Uno de los seguidores - o una seguidora - de este blog me pregunta cuándo voy a pasar por Santiago. Pues precisamente esta semana estoy invitada a dar una conferencia en la Fundación La Rosaleda. Será el jueves, a las ocho de la tarde, en el Hostal de los Reyes Católicos.

Precisamente para preparar esa charla vuelvo a leer una serie de textos que me hicieron feliz en su día. Vuelven a deslumbrarme "La Peste", de Camus, "Madame Bovary", "La muerte en Venecia"... una vez más encuentro que "La montaña mágica", de Mann, es a la vez sublime y mortalmente aburrida. Uno de esos textos que hay que leer, pero que nunca llegó a divertirme. Mientras regreso a las desventuras del joven Castorp, recuerdo con nostalgia las páginas de "Los Buddenbrock", que me maravilló y me divirtió al mismo tiempo. Pero ahora no toca...

Leo otro libro que me seduce: "Tierra desacostumbrada", un volumen de relatos largos de una autora bengalí que acaba de publicar Salamandra. Extraordinaria la calidad de cada uno de los cuentos, la hondura de los personajes, la pureza de la prosa de esta escritora que desconocía. Tampoco conocía un libro excepcional, "El cielo se cae", de la italiana Lorenza Mazzeti, publicado por Periférica. No había escuchado hablar de esta escritora, que pasó parte de su infancia en una villa italiana junto a la familia de su tío, Robert Einstein, primo del científico. Los nazis acabaron con ñel, con su mujer y con sus hijos. Respetaron a Lorenza y a su hermana, porque no eran judías. "El cielo se cae" cuenta la historia vista desde los ojos de una niña.

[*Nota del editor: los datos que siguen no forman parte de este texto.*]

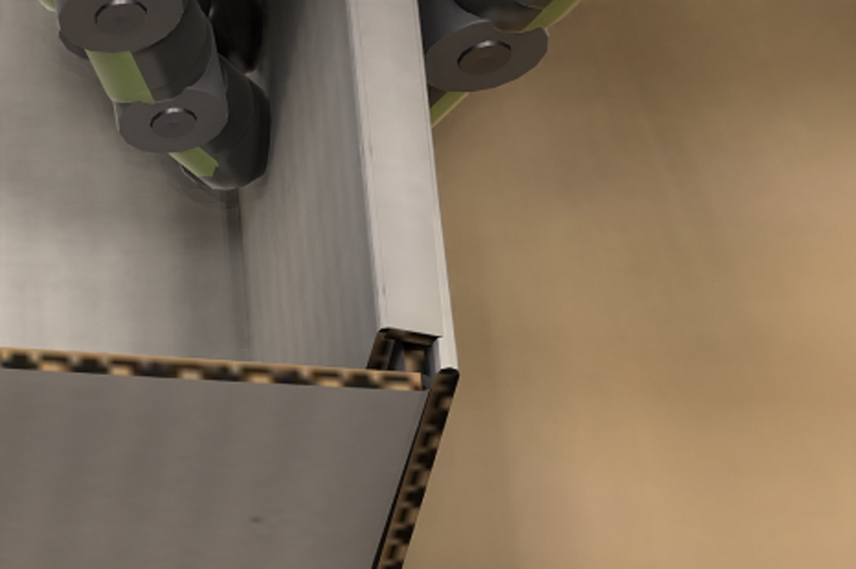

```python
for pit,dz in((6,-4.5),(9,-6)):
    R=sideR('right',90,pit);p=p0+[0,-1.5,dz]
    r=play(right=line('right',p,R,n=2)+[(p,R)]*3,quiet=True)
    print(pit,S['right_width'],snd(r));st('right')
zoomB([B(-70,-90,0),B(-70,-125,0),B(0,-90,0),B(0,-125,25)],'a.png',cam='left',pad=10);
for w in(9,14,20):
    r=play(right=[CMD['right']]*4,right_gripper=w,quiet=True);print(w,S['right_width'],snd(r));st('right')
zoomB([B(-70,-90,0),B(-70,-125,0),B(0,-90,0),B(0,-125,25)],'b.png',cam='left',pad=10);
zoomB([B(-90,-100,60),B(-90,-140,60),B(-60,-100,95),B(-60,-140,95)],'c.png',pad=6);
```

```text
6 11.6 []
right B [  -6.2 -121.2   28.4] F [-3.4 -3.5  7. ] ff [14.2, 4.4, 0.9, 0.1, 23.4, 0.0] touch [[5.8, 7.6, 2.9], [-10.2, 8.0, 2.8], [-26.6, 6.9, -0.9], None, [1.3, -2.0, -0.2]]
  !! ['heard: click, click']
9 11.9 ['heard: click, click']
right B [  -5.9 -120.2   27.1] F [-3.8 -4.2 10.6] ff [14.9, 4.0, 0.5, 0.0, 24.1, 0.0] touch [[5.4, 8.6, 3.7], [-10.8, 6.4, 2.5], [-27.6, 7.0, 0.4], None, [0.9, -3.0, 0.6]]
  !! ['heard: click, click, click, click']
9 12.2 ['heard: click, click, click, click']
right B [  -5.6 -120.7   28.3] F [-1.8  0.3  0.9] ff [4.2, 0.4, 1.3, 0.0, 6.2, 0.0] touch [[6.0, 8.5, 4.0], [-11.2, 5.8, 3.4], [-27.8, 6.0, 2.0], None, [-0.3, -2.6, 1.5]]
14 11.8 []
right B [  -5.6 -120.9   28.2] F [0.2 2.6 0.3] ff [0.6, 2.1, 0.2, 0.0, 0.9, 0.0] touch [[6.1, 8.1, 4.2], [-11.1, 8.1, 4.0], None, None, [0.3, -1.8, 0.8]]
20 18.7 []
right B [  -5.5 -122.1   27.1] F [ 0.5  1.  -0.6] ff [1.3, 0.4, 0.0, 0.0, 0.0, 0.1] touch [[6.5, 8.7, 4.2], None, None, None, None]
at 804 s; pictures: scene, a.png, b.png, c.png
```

Una vez más, me pregunto cuántos libros que no leeré jamás tendrían capacidad para emocionarme, para entretenerme, para hacerme feliz. Esta noche, mientras relea "El pabellón número 6", de Chejov, sé que esa idea me rondará la cabeza. Pero Chejov es Chejov, y no se me ocurre otra forma mejor de invertir el tiempo, aunque sea con un texto ya conocido.

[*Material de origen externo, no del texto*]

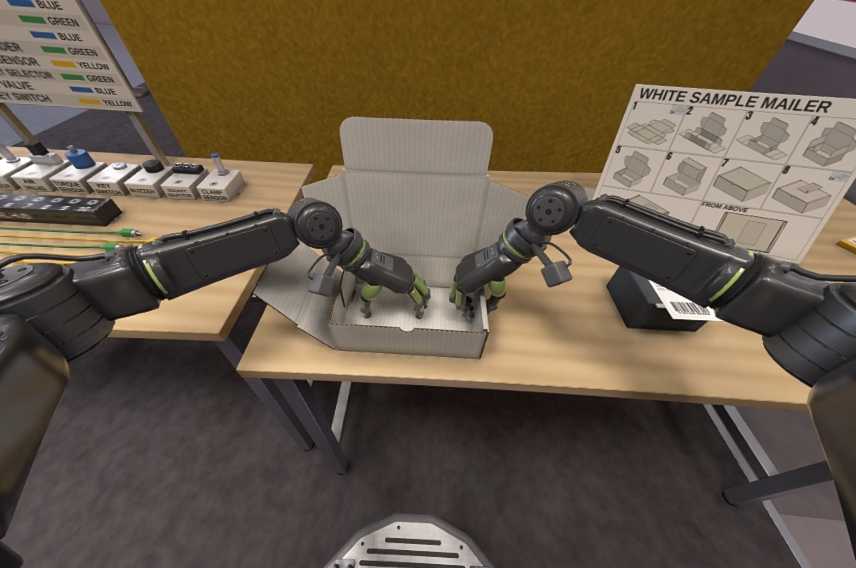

La primavera llegará en dos días. Hace calor y ha dejado de llover. De camino a la Biblioteca Nacional paso por el paseo de Recoletos y echo de menos los tulipanes que florecían cada año a finales de marzo. Supongo que el mal gusto del alcalde ha acabado con eso también. Alberto Gallardón es, probablemente, el alcalde con peor gusto de España. Ha conseguido que la Plaza de Santa Bárbara, elegante, pequeña, austera y bonita, se parezca a un área de recreo de una urbanización del extrarradio... o, aún peor, a un cementerio posmoderno. Los bancos son moles de granito heladas y recias, las zonas de césped parecen artificiales, los columpios resultan absurdos. Todo es feo a rabiar. Para colmo, ha salpicado la ciudad de farolas idénticas e igualmente horrendas. Me gustaría saber qué enemigo se las ha vendido, y quien fue el listo que le aseguró que eran preciosas.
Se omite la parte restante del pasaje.